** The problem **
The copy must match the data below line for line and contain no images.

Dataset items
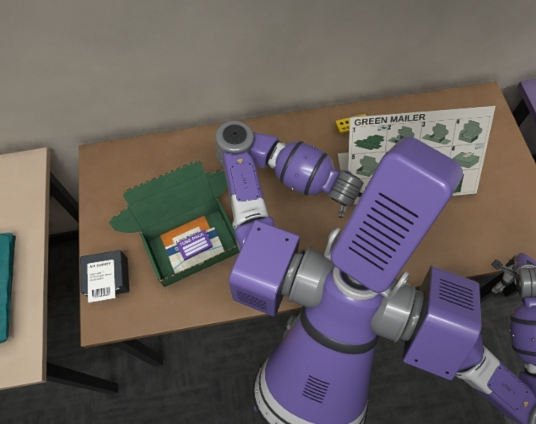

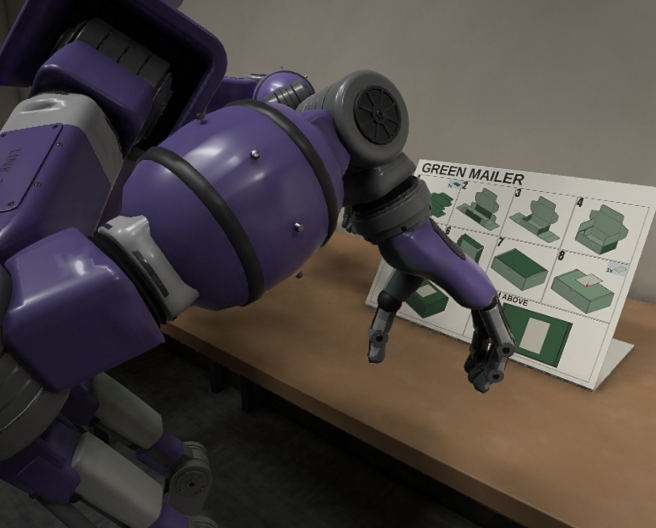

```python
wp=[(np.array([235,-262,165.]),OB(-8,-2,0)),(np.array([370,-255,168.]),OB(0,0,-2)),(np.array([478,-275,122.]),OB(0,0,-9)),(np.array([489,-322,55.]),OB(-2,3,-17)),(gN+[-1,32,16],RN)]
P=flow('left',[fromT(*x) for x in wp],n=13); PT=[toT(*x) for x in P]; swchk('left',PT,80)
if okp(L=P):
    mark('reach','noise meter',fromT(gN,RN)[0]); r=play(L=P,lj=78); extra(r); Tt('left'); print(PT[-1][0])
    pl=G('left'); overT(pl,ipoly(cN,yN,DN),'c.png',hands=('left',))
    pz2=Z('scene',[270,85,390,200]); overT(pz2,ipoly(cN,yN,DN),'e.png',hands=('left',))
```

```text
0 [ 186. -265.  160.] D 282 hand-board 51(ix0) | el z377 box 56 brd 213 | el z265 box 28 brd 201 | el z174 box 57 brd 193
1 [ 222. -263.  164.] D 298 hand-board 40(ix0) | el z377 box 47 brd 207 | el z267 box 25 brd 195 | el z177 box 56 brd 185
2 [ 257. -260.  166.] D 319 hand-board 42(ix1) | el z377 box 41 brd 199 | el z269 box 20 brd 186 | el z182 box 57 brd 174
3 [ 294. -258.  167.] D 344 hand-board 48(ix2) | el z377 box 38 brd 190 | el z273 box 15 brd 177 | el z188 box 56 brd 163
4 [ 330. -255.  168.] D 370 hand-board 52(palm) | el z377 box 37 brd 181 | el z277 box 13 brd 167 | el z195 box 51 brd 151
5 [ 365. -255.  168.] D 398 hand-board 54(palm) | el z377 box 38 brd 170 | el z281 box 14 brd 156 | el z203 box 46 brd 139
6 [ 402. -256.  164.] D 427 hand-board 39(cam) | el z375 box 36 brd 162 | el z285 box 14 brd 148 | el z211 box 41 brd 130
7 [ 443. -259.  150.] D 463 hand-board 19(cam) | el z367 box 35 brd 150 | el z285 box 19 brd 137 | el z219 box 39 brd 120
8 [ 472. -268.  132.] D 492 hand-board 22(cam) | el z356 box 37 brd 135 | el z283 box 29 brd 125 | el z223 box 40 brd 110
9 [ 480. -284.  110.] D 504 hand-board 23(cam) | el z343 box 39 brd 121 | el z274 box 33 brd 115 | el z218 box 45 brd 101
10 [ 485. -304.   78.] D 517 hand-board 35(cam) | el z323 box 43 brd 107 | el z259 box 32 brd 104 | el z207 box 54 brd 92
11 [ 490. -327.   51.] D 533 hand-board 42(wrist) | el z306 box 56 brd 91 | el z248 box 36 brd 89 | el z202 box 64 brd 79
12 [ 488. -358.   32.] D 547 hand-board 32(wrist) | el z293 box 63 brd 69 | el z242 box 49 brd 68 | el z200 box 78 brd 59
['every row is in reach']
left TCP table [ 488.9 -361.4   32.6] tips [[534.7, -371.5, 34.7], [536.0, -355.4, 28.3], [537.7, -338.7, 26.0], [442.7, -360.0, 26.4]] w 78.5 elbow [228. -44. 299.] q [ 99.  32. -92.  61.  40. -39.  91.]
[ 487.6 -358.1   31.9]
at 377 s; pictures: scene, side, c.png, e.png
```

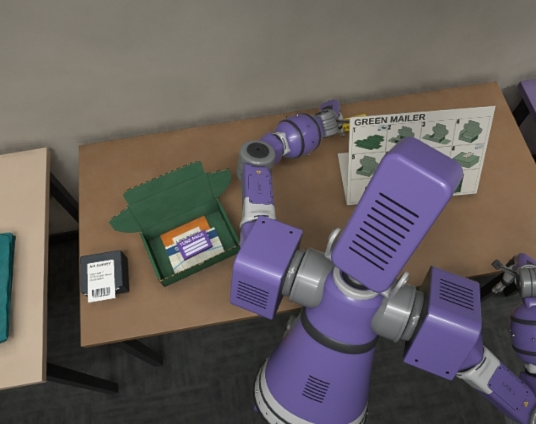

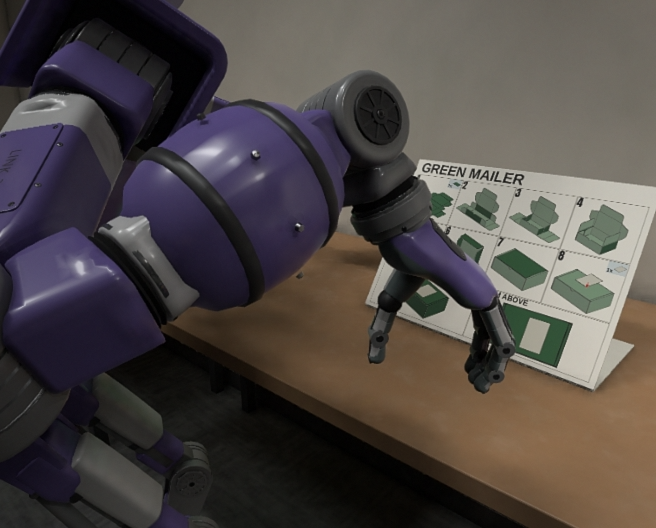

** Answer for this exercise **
```python
wp=[(np.array([235,-262,165.]),OB(-8,-2,0)),(np.array([370,-255,168.]),OB(0,0,-2)),(np.array([478,-275,122.]),OB(0,0,-9)),(np.array([489,-322,55.]),OB(-2,3,-17)),(gN+[-1,32,16],RN)]
P=flow('left',[fromT(*x) for x in wp],n=13); PT=[toT(*x) for x in P]; swchk('left',PT,80)
if okp(L=P):
    mark('reach','noise meter',fromT(gN,RN)[0]); r=play(L=P,lj=78); extra(r); Tt('left'); print(PT[-1][0])
    pl=G('left'); overT(pl,ipoly(cN,yN,DN),'c.png',hands=('left',))
    pz2=Z('scene',[270,85,390,200]); overT(pz2,ipoly(cN,yN,DN),'e.png',hands=('left',))
```

```text
0 [ 186. -265.  160.] D 282 hand-board 51(ix0) | el z377 box 56 brd 213 | el z265 box 28 brd 201 | el z174 box 57 brd 193
1 [ 222. -263.  164.] D 298 hand-board 40(ix0) | el z377 box 47 brd 207 | el z267 box 25 brd 195 | el z177 box 56 brd 185
2 [ 257. -260.  166.] D 319 hand-board 42(ix1) | el z377 box 41 brd 199 | el z269 box 20 brd 186 | el z182 box 57 brd 174
3 [ 294. -258.  167.] D 344 hand-board 48(ix2) | el z377 box 38 brd 190 | el z273 box 15 brd 177 | el z188 box 56 brd 163
4 [ 330. -255.  168.] D 370 hand-board 52(palm) | el z377 box 37 brd 181 | el z277 box 13 brd 167 | el z195 box 51 brd 151
5 [ 365. -255.  168.] D 398 hand-board 54(palm) | el z377 box 38 brd 170 | el z281 box 14 brd 156 | el z203 box 46 brd 139
6 [ 402. -256.  164.] D 427 hand-board 39(cam) | el z375 box 36 brd 162 | el z285 box 14 brd 148 | el z211 box 41 brd 130
7 [ 443. -259.  150.] D 463 hand-board 19(cam) | el z367 box 35 brd 150 | el z285 box 19 brd 137 | el z219 box 39 brd 120
8 [ 472. -268.  132.] D 492 hand-board 22(cam) | el z356 box 37 brd 135 | el z283 box 29 brd 125 | el z223 box 40 brd 110
9 [ 480. -284.  110.] D 504 hand-board 23(cam) | el z343 box 39 brd 121 | el z274 box 33 brd 115 | el z218 box 45 brd 101
10 [ 485. -304.   78.] D 517 hand-board 35(cam) | el z323 box 43 brd 107 | el z259 box 32 brd 104 | el z207 box 54 brd 92
11 [ 490. -327.   51.] D 533 hand-board 42(wrist) | el z306 box 56 brd 91 | el z248 box 36 brd 89 | el z202 box 64 brd 79
12 [ 488. -358.   32.] D 547 hand-board 32(wrist) | el z293 box 63 brd 69 | el z242 box 49 brd 68 | el z200 box 78 brd 59
['every row is in reach']
left TCP table [ 488.9 -361.4   32.6] tips [[534.7, -371.5, 34.7], [536.0, -355.4, 28.3], [537.7, -338.7, 26.0], [442.7, -360.0, 26.4]] w 78.5 elbow [228. -44. 299.] q [ 99.  32. -92.  61.  40. -39.  91.]
[ 487.6 -358.1   31.9]
at 377 s; pictures: scene, side, c.png, e.png
```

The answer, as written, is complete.